The next table summarizes where Zoox has been testing robotaxis and adds estimates on how this may lead to future deployment. Zoox got California DMV permit for driverless testing in September 2020 for Foster City. It is good for fair weather testing with speed up to 45 mph.
Zoox will also need a California Public Utilities Commission (CPUC) permit for deploying a paid robotaxi service. CPUC announced a new program on November 19, 2020 that allows paid robotaxi services. Hence Zoox should be able to get such a permit in 2021. Zoox will also need about a year worth of robotaxi testing before a robotaxi service should be launched.
Zoox will probably launch its robotaxi service first in Foster City and my best guess is that will happen in mid-2022. San Francisco should be next, and this could happen in late 2022.
Las Vegas is the third city for Zoox with testing starting in October 2019. It is harder to estimate the start of Las Vegas robotaxi service as Zoox may focus on California first due to resource limitations. The above table shows my best guess is late 2022 for Zoox robotaxi service in Las Vegas.
Zoox will also launch robotaxi services in other California cities. Los Angeles and San Jose are listed in the above table as most likely cities for the 2023 and 2024 timeframe. Other potential cities are Sacramento and San Diego.

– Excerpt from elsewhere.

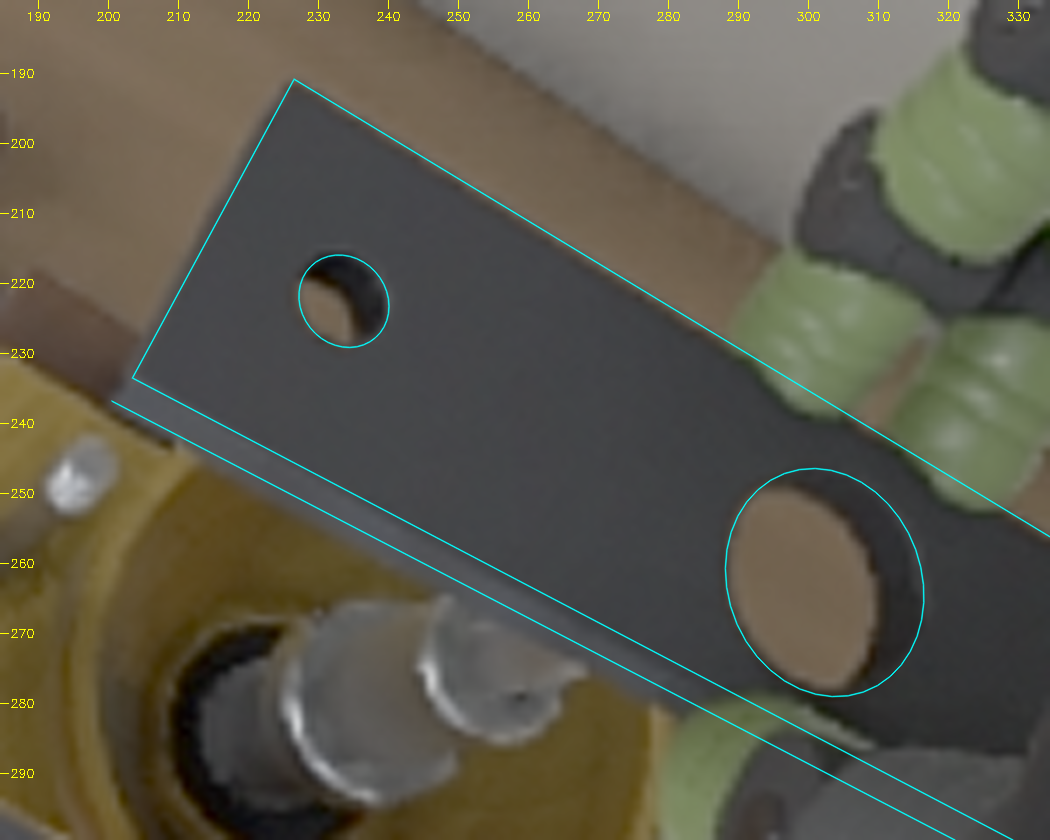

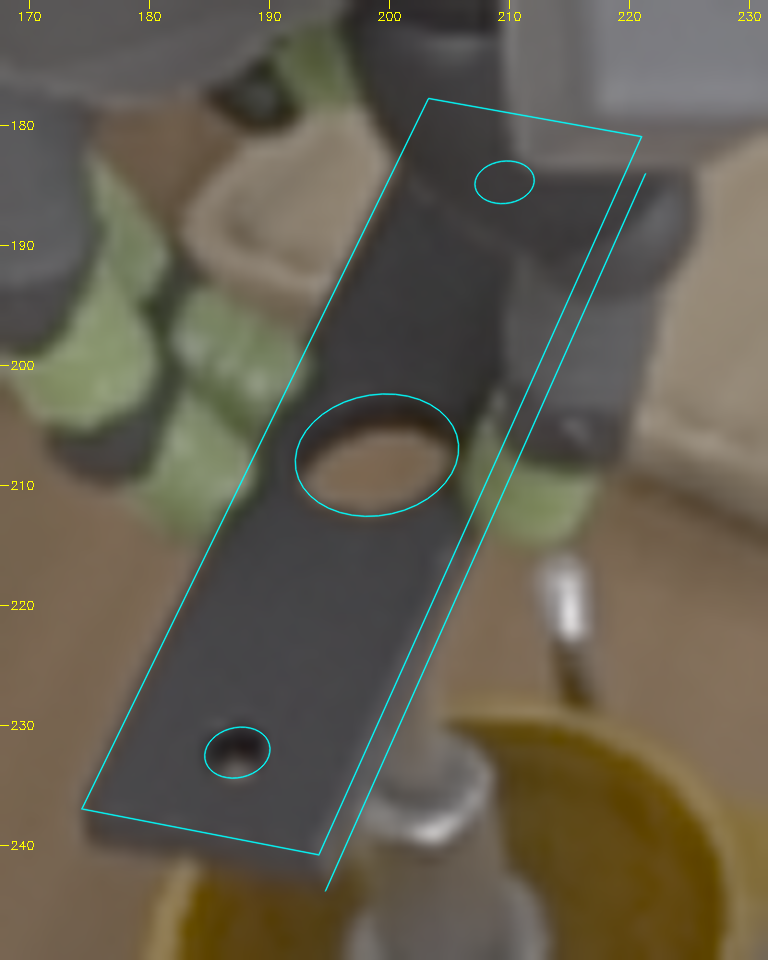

Zoox robotaxi service in other U.S. cities are much harder to predict. The states with the most AV activities are Arizona, Texas and Florida. Hence a few cities in those states are listed above.
Zoox also plans to launch robotaxi services in other countries, which is even harder to guess, but Europe is the most likely region. UK has the most current AV activities and is on the list. Germany and France started talking about AV regulation in the last two months and thus made the list above. Zoox had some early AV research projects in a Swedish university and that may be another possibility.
Amazon goods delivery
I think it is a forgone conclusion that Amazon will use the Zoox software platform for goods delivery AVs. This will happen because Amazon has ever growing logistics needs. The question is when and how fast this will happen. It is likely that the robotaxi software platform would need additional development to be used for goods AVs.
Amazon has its own sidewalk AV, called Scout, that it has been testing in Washington state for about two years. The Zoox robotaxi in its current form with interior modification could augment and complement Scout in future last mile goods deliveries.